The fiscal deficit for the current year, at 6.9 per cent of gross domestic product (GDP), narrowly missed the 6.8-per cent target despite a surge in some tax revenues. The FM has committed to reaching 4.5 per cent of GDP by 2025-26, while targeting 6.4 per cent in the coming year. Thus the fiscal consolidation glide path will have to steepen considerably – a task complicated by the increasing interest burden. Interest payments in 2022-23 have increased 16 per cent over the previous year’s Budget estimates, and an extraordinary 38 per cent since 2020-21. They now comprise 23.8 of the total expenditure, up from 19.3 per cent in 2020-21.
The government, reducing its dependence on the small savings fund, expected net market borrowing of Rs 11.6 trillion in 2022-23, a sharp increase by Rs 0.87 trillion. The bond market reacted with concern to this higher-than-expected borrowing, and the absence of any tax reform designed to aid the inclusion of Indian government bonds in global indices. The yield on the benchmark 10-year bond rose 17 basis points to close at 6.85 per cent.
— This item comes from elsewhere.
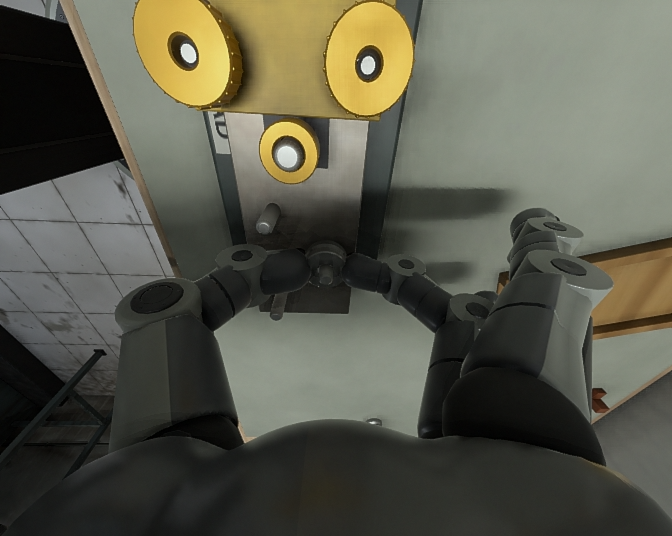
The fiscal space created by this expenditure crunch and slower-than-expected fiscal contraction has been utilised on further expanding capital expenditure, which Sitharaman said would be Rs 7.5 trillion and “more than 2.2 times the expenditure of 2019-20”. The Budget’s overall thrust was clearly on directing public investment to infrastructure and sunrise sectors, as opposed to addressing the welfare issues caused by the pandemic.
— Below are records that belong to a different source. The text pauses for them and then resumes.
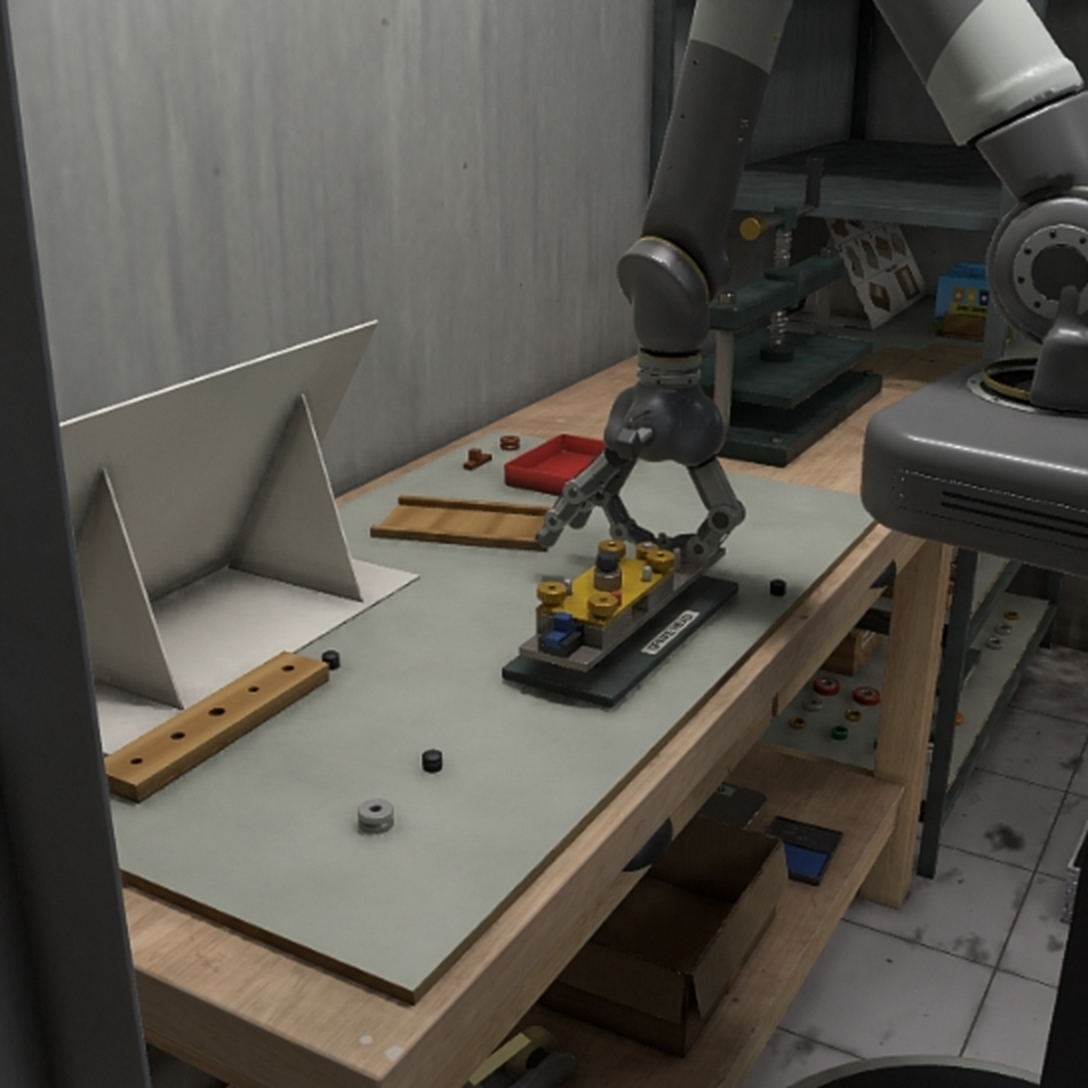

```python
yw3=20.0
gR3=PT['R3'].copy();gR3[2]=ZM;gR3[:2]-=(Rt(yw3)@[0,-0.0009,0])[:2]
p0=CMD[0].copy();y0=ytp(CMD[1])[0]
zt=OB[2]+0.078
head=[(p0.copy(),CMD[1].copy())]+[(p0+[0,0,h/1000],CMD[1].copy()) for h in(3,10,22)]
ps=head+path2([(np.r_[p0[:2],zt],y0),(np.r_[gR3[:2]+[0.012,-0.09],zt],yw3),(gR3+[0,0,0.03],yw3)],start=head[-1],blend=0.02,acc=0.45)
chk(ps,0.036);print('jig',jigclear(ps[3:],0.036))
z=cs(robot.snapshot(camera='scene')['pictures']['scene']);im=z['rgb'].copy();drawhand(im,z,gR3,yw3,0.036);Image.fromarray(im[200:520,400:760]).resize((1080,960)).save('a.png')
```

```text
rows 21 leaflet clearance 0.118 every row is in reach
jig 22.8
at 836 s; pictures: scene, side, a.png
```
The Budget’s emphasis on infrastructure creation was also visible in the increases in allocations for the Krishi Sinchai Yojana that funds irrigation, for rural roads, and for the rural drinking water mission. But urbanisation was more in focus. The FM wanted to “reimagine [India’s] cities [as] centres of sustainable living with opportunities for all”. Some of this was to be achieved by “leveraging” schemes like AMRUT to push state governments into more modern urban planning and financing. Financing for metro projects has increased 122 per cent since FY21. There was also a clear attempt to increase investment in public transport and into transit-linked development. Sustainability efforts were seen in the mention of a battery swapping policy and special zero-emissions mobility zones.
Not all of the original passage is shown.